A small 108 unit 3 story complex divided into 7 buildings known as "Paradise". Kept high crime reports especially being in close vicinity to Grady Homes.

== Martin Luther King Village ==

 Built as a part of Capitol Homes community with 197 units with one 12 story high rise building and the rest in 3 story low rises.

=== Pittsburgh Civic League ===

Located in the north section of the Pittsburgh neighborhood, the 120 unit complex was divided into 5 3 story buildings. Quickly became known as extremely high drug trafficking area and was demolished in the early 2000s.

=== The View at Rosa Burney ===

The 288 apartment units once a part of the Mc Daniel Glenn housing project were cleaned up and turned into a section 8 apartment complex.

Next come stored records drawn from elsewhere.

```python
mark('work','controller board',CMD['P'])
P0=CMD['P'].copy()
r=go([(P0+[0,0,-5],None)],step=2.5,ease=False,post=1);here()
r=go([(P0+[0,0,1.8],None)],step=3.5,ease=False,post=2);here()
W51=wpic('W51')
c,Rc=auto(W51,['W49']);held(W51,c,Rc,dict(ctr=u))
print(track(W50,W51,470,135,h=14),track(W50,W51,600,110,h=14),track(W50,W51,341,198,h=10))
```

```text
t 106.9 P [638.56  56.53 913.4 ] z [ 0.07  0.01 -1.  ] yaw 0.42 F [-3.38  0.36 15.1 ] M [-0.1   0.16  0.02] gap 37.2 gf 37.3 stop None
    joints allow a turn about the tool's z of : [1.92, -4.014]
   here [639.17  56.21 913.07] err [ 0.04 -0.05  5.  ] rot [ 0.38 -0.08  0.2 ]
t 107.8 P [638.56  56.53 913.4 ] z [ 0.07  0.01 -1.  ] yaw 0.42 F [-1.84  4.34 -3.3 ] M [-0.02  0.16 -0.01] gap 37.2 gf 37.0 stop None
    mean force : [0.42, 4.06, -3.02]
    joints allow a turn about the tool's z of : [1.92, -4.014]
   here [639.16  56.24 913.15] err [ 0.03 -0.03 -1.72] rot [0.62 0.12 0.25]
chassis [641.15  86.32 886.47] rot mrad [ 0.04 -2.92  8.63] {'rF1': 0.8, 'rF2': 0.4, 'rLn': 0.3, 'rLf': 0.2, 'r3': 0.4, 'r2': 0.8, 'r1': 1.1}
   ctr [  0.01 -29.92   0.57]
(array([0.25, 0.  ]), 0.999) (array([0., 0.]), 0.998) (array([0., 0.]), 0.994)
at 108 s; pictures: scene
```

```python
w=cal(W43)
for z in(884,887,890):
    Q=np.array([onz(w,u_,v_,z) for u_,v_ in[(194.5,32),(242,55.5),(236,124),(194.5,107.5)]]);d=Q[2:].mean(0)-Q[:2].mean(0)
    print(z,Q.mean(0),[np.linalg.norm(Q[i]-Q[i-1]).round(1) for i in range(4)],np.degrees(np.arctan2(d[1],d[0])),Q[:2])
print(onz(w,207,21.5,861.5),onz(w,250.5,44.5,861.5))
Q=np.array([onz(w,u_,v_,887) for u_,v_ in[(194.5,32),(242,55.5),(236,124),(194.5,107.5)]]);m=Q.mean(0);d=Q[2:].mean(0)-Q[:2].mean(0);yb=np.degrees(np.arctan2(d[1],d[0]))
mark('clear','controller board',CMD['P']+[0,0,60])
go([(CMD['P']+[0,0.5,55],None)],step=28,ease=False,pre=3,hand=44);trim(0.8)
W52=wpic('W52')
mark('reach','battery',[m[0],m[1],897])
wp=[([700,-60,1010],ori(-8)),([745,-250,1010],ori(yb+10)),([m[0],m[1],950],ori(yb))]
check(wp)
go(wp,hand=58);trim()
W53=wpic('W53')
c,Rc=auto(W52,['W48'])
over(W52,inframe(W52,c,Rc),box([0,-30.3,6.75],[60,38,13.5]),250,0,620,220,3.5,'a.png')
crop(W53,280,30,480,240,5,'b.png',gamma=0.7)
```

=== The Element at Kirkwood Apartments ===

The apartment units once were a part of the Eastlake Meadows housing project but the Atlanta Housing Authority decided to keep the units and turn them into Section 8 housing.

===Edgewood Court===
Edgewood Court , built in 1950, are Section 8 apartments with 204 available units.

== Not demolished ==

===Martin Street Plaza===
Martin Street Plaza, in Summerhill, also known as the Summerhill Projects, built in 1979 with 60 units continue operating today.

===Westminster===
Westminster is a 32 unit public housing community in Atlanta, Georgia.

===East Lake Elderly Highrise===
East Lake Highrise is a 150 unit affordable housing community in Atlanta, East Lake Highrise is owned and managed by the Atlanta Housing Authority also is the last remaining structure of the East lake meadows housing project.

===Cosby Spear Elderly Highrise===
Cosby Spear Highrise is a 282 unit affordable housing community in Atlanta, Georgia. The community is located in the 5th Congressional District of Georgia also the last remaining structure of the U-Rescue Villa housing project.

===Hillcrest Homes===
Hillcrest (demolished) 100 units used to be owned by the Atlanta housing Authority but was sold to the East Point Housing Authority and has sat vacant but undemolished after the East Point Housing Authority (EPHA) failed to give out section 8 applications.

===Hidden Village Homes===
Hidden Village Homes is a 500-unit abandoned housing project once owned by the AHA located 2208 Verbena street, in northwest Atlanta. The complex sits in the Dixie Hill neighborhood. It was abandoned due to fire damage.

===John O. Chiles Highrise===
The John O. Chiles Highrise is a 190 unit affordable housing community in Atlanta, Georgia and the first of seventeen highrise buildings constructed by the AHA for the elderly and disabled. It is located in the 5th Congressional district and is the last remaining structure of the Harris Homes housing project.

===Ed Tucker Memorial Homes===

Built in 1949, Ed Tucker Memorial Homes (aka “Tucker Homes”) was a 200-unit co-operative housing project designed as a memorial to veterans of Atlanta who gave their lives in World War 2. A combined effort between the FHA and the non-profit Veteran's Corporation, it was named for a young B-24 navigator from College Park, Georgia who died in the battle of Rabaul.

The complex was renovated in 2004 and sold as a private development renamed “The Station at Richmond Hill.”